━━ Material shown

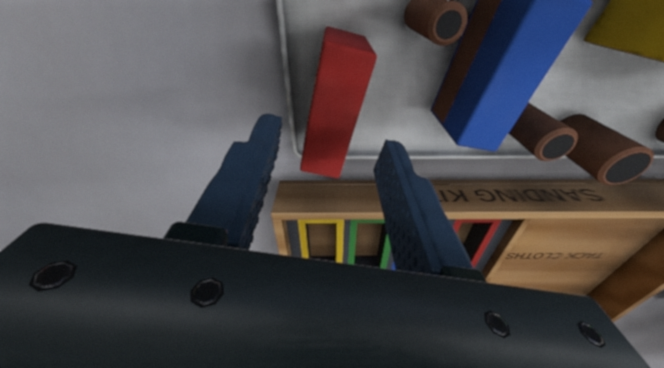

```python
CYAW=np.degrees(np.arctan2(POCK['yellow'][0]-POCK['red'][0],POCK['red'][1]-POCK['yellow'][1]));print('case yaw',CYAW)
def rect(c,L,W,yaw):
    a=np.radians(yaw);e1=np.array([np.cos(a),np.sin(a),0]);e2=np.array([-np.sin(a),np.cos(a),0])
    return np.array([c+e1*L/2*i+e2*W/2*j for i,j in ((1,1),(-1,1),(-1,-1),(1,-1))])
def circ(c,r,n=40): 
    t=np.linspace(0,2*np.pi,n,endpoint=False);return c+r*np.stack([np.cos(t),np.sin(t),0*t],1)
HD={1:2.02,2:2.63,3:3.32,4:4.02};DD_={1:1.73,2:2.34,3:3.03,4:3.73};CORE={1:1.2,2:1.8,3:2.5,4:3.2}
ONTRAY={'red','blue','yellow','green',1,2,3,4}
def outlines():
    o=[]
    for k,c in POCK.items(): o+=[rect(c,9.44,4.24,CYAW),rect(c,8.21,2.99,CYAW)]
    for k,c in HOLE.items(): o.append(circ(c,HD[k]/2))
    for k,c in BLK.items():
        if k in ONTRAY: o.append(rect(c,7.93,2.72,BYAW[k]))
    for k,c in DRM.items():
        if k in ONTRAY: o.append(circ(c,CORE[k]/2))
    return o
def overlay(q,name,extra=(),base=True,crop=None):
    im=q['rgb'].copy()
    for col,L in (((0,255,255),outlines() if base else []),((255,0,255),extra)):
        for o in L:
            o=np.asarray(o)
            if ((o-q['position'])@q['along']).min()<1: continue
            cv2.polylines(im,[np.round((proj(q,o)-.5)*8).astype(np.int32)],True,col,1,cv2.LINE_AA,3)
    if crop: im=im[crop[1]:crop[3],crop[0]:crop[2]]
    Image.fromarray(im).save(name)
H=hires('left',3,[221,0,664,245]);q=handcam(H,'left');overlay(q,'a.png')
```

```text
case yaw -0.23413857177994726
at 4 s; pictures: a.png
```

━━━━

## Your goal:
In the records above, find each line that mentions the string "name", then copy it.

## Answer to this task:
def overlay(q,name,extra=(),base=True,crop=None):
    Image.fromarray(im).save(name)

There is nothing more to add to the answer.